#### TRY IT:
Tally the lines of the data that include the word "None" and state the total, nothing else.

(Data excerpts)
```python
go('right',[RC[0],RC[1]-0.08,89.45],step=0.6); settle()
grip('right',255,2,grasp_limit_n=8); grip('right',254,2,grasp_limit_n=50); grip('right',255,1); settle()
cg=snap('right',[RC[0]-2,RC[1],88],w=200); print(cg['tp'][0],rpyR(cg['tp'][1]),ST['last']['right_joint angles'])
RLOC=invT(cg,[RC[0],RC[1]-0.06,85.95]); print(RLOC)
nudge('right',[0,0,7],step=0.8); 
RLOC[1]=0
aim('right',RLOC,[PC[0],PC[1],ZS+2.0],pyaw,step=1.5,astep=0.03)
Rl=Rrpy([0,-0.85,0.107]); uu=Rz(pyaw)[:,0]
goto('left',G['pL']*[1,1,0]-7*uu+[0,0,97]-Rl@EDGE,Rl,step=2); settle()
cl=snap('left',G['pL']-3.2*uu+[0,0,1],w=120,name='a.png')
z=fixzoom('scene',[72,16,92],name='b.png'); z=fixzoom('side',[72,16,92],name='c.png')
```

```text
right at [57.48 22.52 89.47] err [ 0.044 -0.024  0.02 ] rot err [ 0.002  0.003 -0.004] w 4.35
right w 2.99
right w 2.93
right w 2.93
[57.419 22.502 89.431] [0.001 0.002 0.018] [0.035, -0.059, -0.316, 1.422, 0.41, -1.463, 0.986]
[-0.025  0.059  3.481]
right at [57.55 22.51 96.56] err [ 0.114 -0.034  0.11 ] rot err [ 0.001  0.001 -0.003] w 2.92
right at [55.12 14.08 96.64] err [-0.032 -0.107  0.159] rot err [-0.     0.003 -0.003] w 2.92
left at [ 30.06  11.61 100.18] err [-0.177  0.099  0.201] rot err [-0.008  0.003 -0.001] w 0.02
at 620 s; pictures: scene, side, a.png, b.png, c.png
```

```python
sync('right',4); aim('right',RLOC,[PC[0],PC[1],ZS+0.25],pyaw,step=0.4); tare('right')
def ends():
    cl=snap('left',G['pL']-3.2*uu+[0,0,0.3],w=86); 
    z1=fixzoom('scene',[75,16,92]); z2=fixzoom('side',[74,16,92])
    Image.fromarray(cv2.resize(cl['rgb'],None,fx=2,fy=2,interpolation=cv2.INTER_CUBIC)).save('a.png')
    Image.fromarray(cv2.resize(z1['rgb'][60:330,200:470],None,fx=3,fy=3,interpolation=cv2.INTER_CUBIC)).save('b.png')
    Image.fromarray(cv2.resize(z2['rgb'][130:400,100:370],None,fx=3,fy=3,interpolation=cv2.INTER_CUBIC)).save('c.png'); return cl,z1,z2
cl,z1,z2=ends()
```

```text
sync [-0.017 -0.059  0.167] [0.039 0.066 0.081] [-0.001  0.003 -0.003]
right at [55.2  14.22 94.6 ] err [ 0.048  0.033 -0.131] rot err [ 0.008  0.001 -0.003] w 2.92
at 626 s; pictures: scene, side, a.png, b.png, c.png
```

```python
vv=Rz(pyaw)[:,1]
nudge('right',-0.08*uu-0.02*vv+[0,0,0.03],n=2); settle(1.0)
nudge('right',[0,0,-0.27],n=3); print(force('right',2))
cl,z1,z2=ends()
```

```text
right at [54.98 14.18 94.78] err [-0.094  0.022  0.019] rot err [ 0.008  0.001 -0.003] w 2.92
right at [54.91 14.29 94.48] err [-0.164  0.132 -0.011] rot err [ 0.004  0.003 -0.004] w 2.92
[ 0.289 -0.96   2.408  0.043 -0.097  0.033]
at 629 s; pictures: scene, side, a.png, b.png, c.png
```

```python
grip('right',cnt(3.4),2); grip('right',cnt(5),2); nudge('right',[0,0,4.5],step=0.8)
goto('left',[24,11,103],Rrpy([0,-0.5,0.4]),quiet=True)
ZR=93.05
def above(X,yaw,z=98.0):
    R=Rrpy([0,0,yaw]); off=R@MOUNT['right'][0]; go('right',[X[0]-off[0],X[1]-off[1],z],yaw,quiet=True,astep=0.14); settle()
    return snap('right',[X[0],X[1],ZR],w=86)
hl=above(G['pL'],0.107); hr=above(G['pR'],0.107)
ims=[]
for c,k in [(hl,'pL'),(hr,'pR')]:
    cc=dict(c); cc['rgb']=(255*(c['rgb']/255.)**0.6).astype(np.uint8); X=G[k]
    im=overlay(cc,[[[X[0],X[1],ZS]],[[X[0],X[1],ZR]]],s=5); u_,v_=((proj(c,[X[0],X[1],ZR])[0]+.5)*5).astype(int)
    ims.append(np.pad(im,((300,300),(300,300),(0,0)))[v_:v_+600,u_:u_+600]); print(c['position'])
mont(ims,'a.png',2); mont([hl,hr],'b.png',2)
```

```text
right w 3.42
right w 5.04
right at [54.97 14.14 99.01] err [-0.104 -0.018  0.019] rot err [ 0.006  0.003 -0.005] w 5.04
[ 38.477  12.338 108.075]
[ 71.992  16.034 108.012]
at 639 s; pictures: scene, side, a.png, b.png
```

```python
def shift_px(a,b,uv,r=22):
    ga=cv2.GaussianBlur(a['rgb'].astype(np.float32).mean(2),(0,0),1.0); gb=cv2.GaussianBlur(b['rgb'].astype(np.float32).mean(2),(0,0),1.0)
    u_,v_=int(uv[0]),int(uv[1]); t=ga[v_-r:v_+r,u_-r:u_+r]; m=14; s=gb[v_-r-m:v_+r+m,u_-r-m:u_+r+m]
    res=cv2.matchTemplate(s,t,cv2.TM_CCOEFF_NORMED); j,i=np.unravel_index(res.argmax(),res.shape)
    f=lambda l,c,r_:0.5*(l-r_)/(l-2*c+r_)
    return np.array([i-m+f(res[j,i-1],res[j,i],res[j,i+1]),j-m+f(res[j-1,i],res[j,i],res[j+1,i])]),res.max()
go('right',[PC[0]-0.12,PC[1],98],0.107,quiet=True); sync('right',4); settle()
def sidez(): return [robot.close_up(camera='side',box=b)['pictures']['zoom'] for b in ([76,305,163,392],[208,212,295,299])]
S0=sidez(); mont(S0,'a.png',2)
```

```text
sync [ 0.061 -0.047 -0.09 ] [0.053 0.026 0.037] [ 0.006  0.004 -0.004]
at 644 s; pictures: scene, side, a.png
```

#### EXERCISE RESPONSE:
3